Em O Estranho, cineastas tornam o aeroporto de Guarulhos um dos personagens
- Por Alysson Oliveira
- 18/06/2024
- Tempo de leitura 4 minutos
Juruna Mallon e Flora Dias, nas filmagens de O Estranho durante a pandemia (Crédito: Divulgação)
Combinando documentário e ficção, o brasileiroO Estranho é, basicamente, um filme sobre como não-lugares, para usar um termo do antropólogo francês Marc Auge, se tornam lugares. Tudo depende, na verdade, do ponto de vista. Um não-lugar “clássico” é um aeroporto, onde as pessoas transitam, não estabelecem vínculos e laços. Isso, porém, se pensarmos apenas nos passageiros e passageiras, mas, levando em consideração, trabalhadores e trabalhadoras do local, eles e elas, sim, criam vínculos e transformam aquele não-lugar em lugar.
O Estranho tem ao centro funcionários e funcionárias do Aeroporto Internacional de Guarulhos, pessoas que fazem desse cenário seu trabalho, seu meio de sustento e também da criação dos mais duradouros laços. Flora Dias, diretora do longa ao lado de Juruna Mallon, conta que o filme começou quando, em 2014, estavam viajando muito. “Eu vivia em aeroportos. E, quando você passa muito tempo nesse lugar, passa a observar outras coisas, busca alternativas para o olhar”, observa a cineasta.
Para ela, buscar outros olhares é, além de tudo, uma forma de fugir de uma espécie de doutrinação do capital, que força a observar os produtos vendidos, os alimentos e afins. O ambiente é quase um personagem no filme que acompanha figuras fictícias, interpretadas por atores como Rômulo Braga, Helena Albergaria e Patricia Saravy, além de Antonia Franco e Laysa Costa, que não são atrizes profissionais.
Esse é o segundo longa de Mallon e Dias, ambos feitos juntos, o primeiro foi O Sol nos meus olhos. Ele tem experiência como compositor e editor de som, ela, como diretora de fotografia, e aqui conjugam mais do que isso na construção do filme. “Não temos uma fórmula pré-definida para trabalharmos juntos. A parceria se desenvolve na relação de amizade e afeto, nossos interesses se cruzam”, reflete o diretor, que mora na França.
Dias explica que a parceria no filme parte de muito debate, e os dois acabam se complementando. Trabalhando com uma equipe pequena e muito próxima, ela conta que dá autonomia aos seus parceiros, como por exemplo, à diretora que assina a fotografia em O Estranho, Camila Freitas. “Como o filme tinha um elenco gigante, eu me concentrei muito na função da diretora. É preciso deixar meu lado diretora de fotografia de fora, e confiar completamente na pessoa que está nessa função”, explica Dias.
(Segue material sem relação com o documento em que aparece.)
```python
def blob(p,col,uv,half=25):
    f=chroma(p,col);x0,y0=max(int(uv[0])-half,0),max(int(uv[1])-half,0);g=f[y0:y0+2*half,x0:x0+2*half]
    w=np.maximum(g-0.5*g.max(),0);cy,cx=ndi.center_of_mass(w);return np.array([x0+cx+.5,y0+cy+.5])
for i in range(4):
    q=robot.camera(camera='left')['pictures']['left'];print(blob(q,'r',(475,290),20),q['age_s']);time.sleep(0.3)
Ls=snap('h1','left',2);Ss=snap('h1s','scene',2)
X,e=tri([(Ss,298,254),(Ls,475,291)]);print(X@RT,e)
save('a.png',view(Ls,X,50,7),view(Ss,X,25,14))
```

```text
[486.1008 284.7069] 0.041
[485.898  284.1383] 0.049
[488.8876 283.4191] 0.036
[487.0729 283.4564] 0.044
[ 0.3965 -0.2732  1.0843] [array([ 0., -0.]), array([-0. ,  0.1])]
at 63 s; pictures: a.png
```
Quanto à combinação de atores profissionais e outros sem experiência, eles recordam que oficinas com Helena Albergaria, que além de estar no elenco do filme é uma atriz experiente de teatro e cinema, foi fundamental na construção e no bom resultado do filme. “Foi um encontro muito importante. Os não-atores traziam algo com que um profissional não está acostumado. A Antônia tem algo único que empresta ao personagem. A Laysa tem uma tal força em cena que a personagem passou a ter o nome dela”, esclarece Mallon.
Embora partissem de um roteiro e de uma pesquisa extensa, a dupla também revela que estavam abertos a mergulhar na realidade e deixar que o filme se transformasse conforme as situações. Muito disso se revelou na montagem, assinada por João Marcos de Almeida. “Foi quase um ano de trabalho para chegar à forma final. Queríamos narrar de forma contundente. Era um processo de rever muito o filme, e também de experimentar como construir essa narrativa”, comenta o diretor.
Dias lembra também que o presente do momento das filmagens, durante a pandemia, sempre estará de forma marcante no filme. Mas há outros elementos históricos, digamos, que são fortes em O Estranho. Um deles é o local onde o aeroporto foi construído, apagando os vestígios da história dos povos originários da região. Eles apontam a construção como um acúmulo de ruínas que foram se sobrepondo ao longo dos séculos.
“O filme olha para trás na história da formação e modernização, mas isso nunca vai ser suficiente, sempre vai apresentar algo de novo a alguém”, explica Dias. E Mallon complementa: “O apagamento histórico é inerente ao capitalismo e ao processo de colonização. Fazer um filme sobre isso, levá-lo ao público é um movimento de resistência”.